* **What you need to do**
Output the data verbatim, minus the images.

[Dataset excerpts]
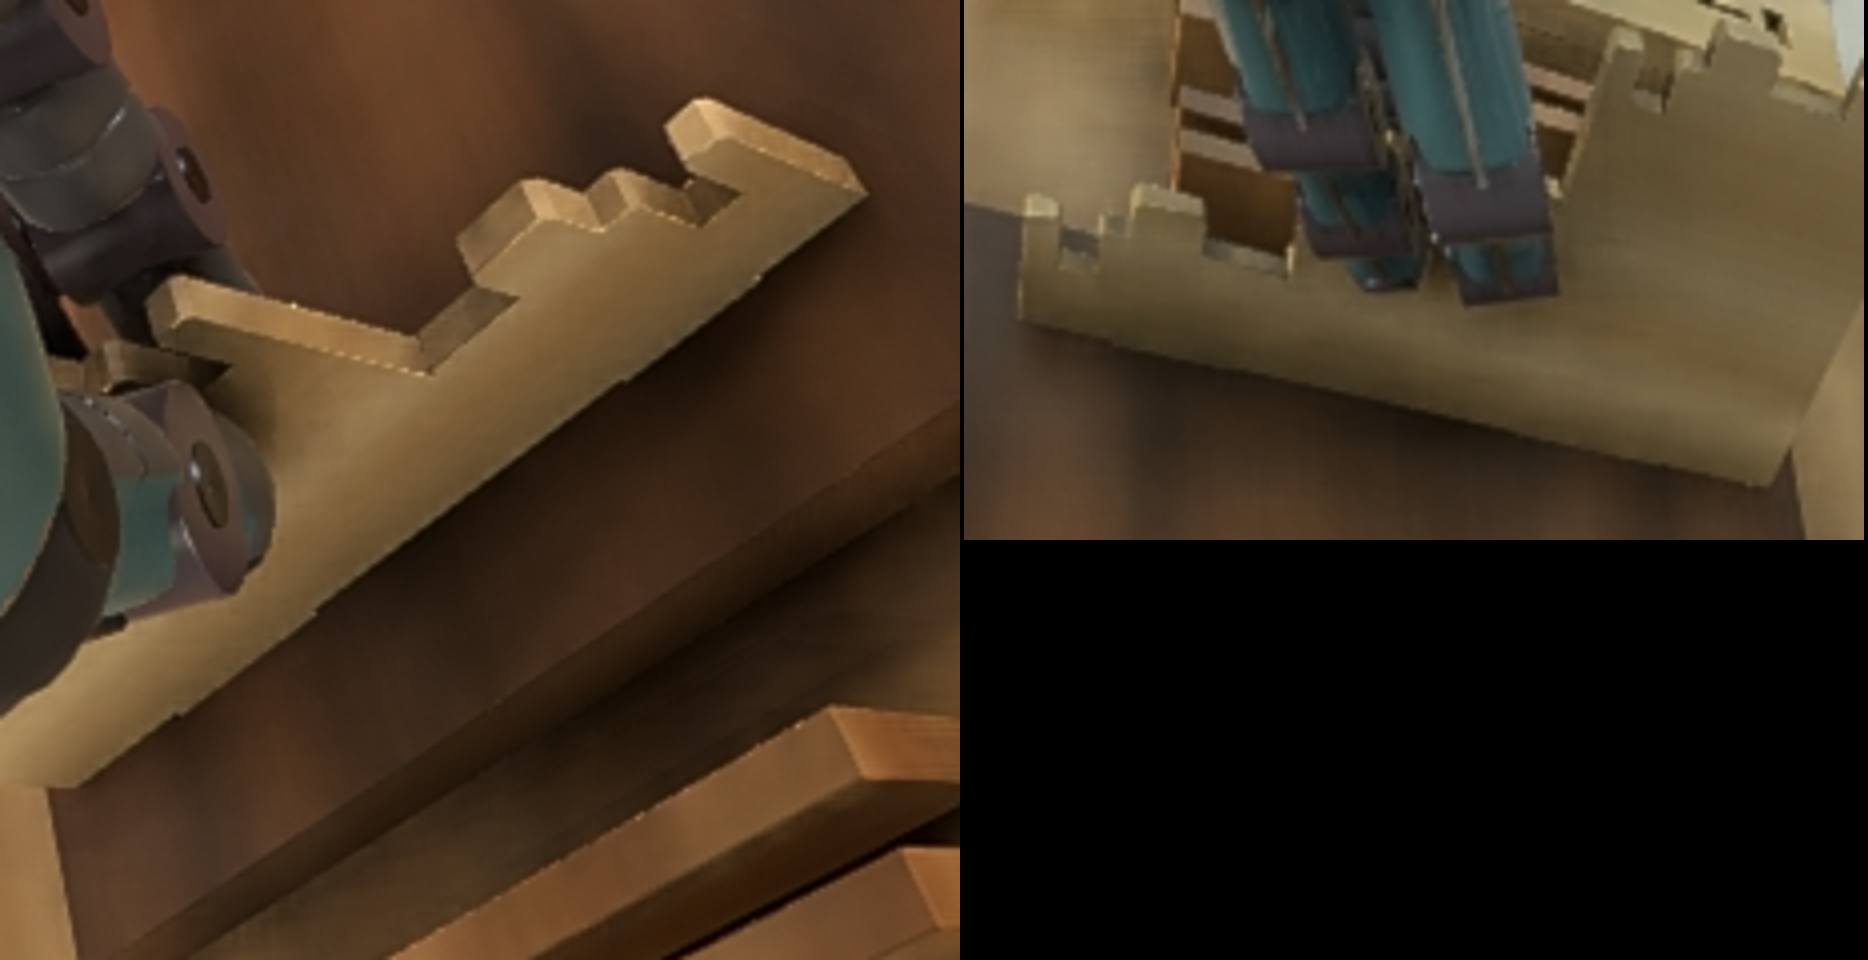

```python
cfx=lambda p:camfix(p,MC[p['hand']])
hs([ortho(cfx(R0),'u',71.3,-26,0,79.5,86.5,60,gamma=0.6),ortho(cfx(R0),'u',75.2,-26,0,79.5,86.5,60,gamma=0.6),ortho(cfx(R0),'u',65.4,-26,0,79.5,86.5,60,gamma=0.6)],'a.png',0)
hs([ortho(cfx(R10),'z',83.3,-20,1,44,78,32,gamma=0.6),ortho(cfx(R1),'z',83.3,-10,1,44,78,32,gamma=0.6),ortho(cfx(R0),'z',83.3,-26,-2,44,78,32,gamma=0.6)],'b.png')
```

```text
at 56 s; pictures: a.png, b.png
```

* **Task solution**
```python
cfx=lambda p:camfix(p,MC[p['hand']])
hs([ortho(cfx(R0),'u',71.3,-26,0,79.5,86.5,60,gamma=0.6),ortho(cfx(R0),'u',75.2,-26,0,79.5,86.5,60,gamma=0.6),ortho(cfx(R0),'u',65.4,-26,0,79.5,86.5,60,gamma=0.6)],'a.png',0)
hs([ortho(cfx(R10),'z',83.3,-20,1,44,78,32,gamma=0.6),ortho(cfx(R1),'z',83.3,-10,1,44,78,32,gamma=0.6),ortho(cfx(R0),'z',83.3,-26,-2,44,78,32,gamma=0.6)],'b.png')
```

```text
at 56 s; pictures: a.png, b.png
```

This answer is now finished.